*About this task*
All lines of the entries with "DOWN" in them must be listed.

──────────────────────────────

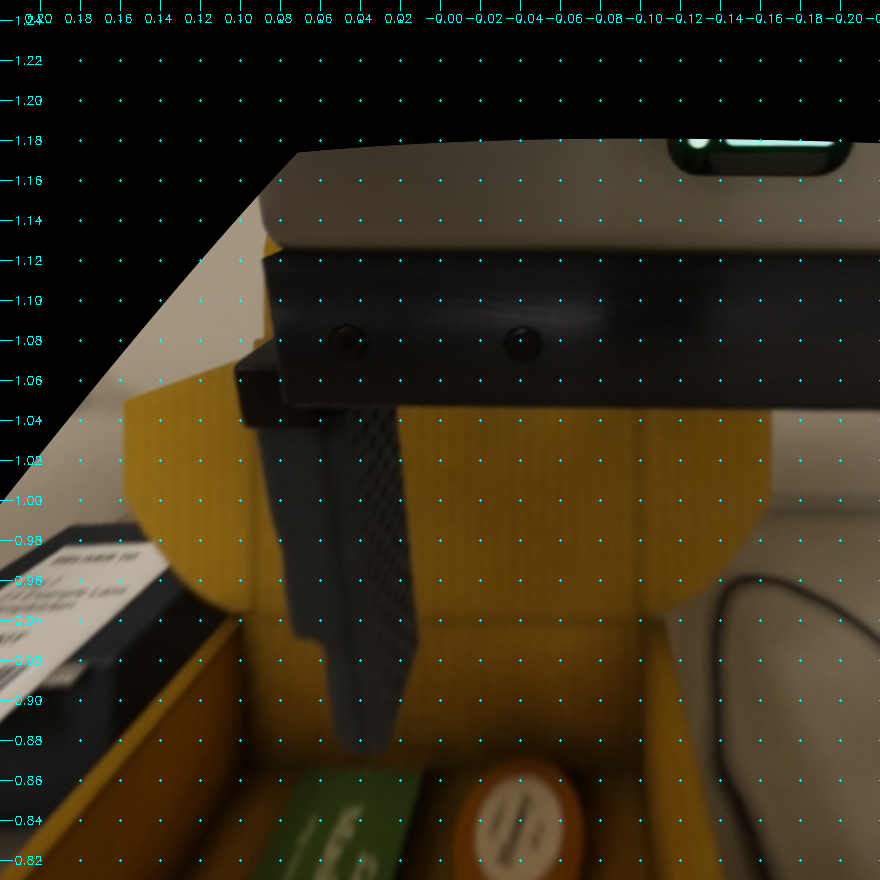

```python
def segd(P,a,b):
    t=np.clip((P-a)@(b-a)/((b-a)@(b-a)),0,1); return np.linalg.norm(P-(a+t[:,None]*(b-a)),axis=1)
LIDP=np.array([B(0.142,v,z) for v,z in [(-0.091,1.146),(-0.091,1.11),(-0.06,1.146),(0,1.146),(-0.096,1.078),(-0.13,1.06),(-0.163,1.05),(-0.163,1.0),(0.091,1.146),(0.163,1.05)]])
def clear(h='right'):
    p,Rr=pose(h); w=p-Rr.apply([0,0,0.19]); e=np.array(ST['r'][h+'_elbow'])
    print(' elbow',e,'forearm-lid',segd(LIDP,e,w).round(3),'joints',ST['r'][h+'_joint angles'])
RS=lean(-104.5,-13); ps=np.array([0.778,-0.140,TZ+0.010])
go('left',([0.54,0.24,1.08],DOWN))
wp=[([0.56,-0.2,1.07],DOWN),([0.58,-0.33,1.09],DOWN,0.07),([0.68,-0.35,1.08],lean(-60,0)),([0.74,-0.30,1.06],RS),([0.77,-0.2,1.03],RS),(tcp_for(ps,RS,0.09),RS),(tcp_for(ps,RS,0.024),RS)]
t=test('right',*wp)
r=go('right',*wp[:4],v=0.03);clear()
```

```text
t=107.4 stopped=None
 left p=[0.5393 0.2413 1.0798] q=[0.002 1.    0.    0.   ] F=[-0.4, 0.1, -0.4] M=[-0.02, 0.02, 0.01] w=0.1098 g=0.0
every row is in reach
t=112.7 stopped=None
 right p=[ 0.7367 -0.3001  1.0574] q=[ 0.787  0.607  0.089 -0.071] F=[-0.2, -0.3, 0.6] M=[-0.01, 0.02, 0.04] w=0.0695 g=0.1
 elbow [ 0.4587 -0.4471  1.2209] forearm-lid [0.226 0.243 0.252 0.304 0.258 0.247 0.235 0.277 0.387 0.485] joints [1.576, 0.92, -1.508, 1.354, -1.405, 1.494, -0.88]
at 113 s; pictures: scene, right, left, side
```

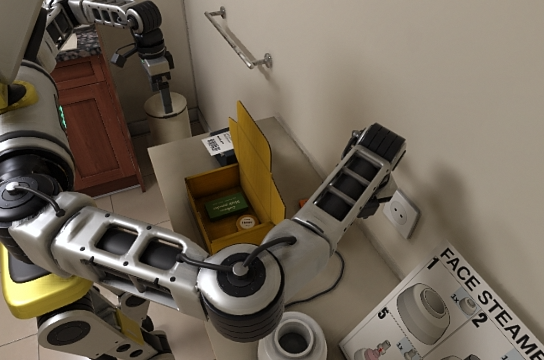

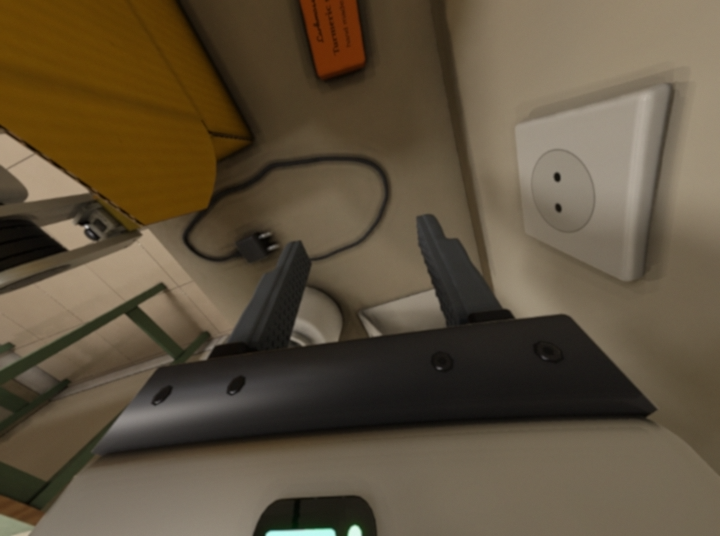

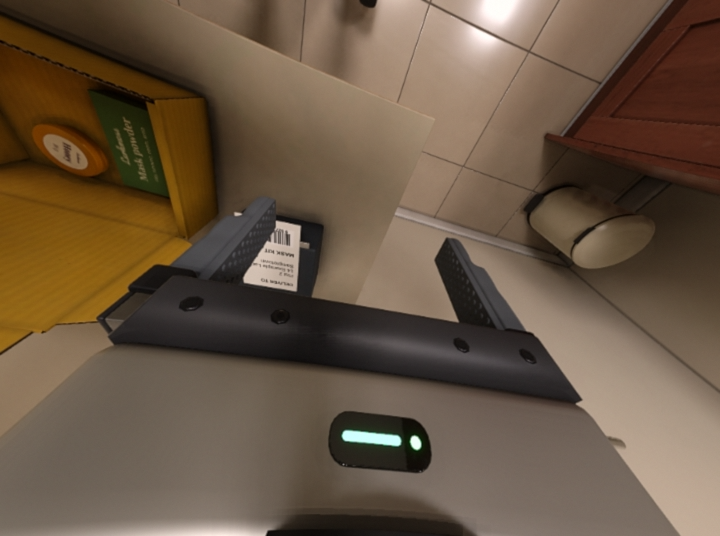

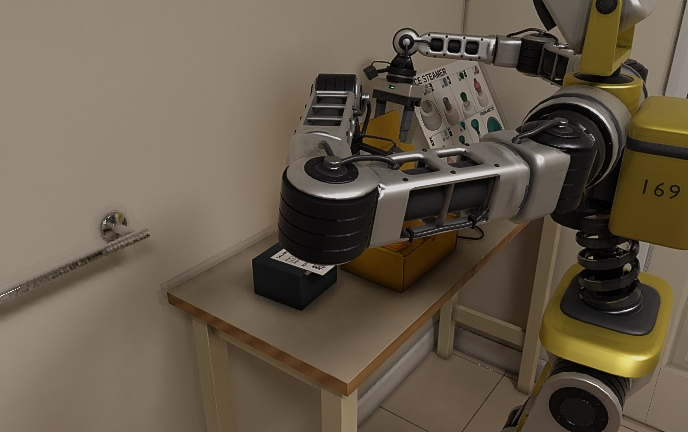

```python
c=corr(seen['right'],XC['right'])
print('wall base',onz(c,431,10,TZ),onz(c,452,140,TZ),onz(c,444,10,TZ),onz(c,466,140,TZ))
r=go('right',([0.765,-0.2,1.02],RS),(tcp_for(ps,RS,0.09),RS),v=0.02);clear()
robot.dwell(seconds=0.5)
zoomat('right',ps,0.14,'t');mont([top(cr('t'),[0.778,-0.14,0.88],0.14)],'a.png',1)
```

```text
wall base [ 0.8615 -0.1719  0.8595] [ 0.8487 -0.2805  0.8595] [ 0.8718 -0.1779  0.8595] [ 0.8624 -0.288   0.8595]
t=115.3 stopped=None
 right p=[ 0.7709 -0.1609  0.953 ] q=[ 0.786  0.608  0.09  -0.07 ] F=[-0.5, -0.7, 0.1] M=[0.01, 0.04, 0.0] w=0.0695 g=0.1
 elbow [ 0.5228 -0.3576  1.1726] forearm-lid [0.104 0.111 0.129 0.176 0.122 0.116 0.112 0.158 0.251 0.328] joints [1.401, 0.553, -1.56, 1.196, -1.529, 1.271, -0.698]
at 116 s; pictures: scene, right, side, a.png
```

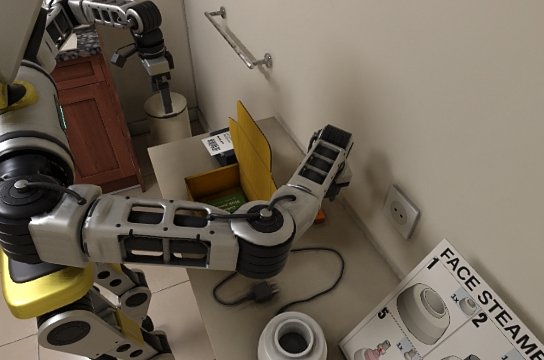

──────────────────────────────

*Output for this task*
go('left',([0.54,0.24,1.08],DOWN))
wp=[([0.56,-0.2,1.07],DOWN),([0.58,-0.33,1.09],DOWN,0.07),([0.68,-0.35,1.08],lean(-60,0)),([0.74,-0.30,1.06],RS),([0.77,-0.2,1.03],RS),(tcp_for(ps,RS,0.09),RS),(tcp_for(ps,RS,0.024),RS)]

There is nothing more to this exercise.